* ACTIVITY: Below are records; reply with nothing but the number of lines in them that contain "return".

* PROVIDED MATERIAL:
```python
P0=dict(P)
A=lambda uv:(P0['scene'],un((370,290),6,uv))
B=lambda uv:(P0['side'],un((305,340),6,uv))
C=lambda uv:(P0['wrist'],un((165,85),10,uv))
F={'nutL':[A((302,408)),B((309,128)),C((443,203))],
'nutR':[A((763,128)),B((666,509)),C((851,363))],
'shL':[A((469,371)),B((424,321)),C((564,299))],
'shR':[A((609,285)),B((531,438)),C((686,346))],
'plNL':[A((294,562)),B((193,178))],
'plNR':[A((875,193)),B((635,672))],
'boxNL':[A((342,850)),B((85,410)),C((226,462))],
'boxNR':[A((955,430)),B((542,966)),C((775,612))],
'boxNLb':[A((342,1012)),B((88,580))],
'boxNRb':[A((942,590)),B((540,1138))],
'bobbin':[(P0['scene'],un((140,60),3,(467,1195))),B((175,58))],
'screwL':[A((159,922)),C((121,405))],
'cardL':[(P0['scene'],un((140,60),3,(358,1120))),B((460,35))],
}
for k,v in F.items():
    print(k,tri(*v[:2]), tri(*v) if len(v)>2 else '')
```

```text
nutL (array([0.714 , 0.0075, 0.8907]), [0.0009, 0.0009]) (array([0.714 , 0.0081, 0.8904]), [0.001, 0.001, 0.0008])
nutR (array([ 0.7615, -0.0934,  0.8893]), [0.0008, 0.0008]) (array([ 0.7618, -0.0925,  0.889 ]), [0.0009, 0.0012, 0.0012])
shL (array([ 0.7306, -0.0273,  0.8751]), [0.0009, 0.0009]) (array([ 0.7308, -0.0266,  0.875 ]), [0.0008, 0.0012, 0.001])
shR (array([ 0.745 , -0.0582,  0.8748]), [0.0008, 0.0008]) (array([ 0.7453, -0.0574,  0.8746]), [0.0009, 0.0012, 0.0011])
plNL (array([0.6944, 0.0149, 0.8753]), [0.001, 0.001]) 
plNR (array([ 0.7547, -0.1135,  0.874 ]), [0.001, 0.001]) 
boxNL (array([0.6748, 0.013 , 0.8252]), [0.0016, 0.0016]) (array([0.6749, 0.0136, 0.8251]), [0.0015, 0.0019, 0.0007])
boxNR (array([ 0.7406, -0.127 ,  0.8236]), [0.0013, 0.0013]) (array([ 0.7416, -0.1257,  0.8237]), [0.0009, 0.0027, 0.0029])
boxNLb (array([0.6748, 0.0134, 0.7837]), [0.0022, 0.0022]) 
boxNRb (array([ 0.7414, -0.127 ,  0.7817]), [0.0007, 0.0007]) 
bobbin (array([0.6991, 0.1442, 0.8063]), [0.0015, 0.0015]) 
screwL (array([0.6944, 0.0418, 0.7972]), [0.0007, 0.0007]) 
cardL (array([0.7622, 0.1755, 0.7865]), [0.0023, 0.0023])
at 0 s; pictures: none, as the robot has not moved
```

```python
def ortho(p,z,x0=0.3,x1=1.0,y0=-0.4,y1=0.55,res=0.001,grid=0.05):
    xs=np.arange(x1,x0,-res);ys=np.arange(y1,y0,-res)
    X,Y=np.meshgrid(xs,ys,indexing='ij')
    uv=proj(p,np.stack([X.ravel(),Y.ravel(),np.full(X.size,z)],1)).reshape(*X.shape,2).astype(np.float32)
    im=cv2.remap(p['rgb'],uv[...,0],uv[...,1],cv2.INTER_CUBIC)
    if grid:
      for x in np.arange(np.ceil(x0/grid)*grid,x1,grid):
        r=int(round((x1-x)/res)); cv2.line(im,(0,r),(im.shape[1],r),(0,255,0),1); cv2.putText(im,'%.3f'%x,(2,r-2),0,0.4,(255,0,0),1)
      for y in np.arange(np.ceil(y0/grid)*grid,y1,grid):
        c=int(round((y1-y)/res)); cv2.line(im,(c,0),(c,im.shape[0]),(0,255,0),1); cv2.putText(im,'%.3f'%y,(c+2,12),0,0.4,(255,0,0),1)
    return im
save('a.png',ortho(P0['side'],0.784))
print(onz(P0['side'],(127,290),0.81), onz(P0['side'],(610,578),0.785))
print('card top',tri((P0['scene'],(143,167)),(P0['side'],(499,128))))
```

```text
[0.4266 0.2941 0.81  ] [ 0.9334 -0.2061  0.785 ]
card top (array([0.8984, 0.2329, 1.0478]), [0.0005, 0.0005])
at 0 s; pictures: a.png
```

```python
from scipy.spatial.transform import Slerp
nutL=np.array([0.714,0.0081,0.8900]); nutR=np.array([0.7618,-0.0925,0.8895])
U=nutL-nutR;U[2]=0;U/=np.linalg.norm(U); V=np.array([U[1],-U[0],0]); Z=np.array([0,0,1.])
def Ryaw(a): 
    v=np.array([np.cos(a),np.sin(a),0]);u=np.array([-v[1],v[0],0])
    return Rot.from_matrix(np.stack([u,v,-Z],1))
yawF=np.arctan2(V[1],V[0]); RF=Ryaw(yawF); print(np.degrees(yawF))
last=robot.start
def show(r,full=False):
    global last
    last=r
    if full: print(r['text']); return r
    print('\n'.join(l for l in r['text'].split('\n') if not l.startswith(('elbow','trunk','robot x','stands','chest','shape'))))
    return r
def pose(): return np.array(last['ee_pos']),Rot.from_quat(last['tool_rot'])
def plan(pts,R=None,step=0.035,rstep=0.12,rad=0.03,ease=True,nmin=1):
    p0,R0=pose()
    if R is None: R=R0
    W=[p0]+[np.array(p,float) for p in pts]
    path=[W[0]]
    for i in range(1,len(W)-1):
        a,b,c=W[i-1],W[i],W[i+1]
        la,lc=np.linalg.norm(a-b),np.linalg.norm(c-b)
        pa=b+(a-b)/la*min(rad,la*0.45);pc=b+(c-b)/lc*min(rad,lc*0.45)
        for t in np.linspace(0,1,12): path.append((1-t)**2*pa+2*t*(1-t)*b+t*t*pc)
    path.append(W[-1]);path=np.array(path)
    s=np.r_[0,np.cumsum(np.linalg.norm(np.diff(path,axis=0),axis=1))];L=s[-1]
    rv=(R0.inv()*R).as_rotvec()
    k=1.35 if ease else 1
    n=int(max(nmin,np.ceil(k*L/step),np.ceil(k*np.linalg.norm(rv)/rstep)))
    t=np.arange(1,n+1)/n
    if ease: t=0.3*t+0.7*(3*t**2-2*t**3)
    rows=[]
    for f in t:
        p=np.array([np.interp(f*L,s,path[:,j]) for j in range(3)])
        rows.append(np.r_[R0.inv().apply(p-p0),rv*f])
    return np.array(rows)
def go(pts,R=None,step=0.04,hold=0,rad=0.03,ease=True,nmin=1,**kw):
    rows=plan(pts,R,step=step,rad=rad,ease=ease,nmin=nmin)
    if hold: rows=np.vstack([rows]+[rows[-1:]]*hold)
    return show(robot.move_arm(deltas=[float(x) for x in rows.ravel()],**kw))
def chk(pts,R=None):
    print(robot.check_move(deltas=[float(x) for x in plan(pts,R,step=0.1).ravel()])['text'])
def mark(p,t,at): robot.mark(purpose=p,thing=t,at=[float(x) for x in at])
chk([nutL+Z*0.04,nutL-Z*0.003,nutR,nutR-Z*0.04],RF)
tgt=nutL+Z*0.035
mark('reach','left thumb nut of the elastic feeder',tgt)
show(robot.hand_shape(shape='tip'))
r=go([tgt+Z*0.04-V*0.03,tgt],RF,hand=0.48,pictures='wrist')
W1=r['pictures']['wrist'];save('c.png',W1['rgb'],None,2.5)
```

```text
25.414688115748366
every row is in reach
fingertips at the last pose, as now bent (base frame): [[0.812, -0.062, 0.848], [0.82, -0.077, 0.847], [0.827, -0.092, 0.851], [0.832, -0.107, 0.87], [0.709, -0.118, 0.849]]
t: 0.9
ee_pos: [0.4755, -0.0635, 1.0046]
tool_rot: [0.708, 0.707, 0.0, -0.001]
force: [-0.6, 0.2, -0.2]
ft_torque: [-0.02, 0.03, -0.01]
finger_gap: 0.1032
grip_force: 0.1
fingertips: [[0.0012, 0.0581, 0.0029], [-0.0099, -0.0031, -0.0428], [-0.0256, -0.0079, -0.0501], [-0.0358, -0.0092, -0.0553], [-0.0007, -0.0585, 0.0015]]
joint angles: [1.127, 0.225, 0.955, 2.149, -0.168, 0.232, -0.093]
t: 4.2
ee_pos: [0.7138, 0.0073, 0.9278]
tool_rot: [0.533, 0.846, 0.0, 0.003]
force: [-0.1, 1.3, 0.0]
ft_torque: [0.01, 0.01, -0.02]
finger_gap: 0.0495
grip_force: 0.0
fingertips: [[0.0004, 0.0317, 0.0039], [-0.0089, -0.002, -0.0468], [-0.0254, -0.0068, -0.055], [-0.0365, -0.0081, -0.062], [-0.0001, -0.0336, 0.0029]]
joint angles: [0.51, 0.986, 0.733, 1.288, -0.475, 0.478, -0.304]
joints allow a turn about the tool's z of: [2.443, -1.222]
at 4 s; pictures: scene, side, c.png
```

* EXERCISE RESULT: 7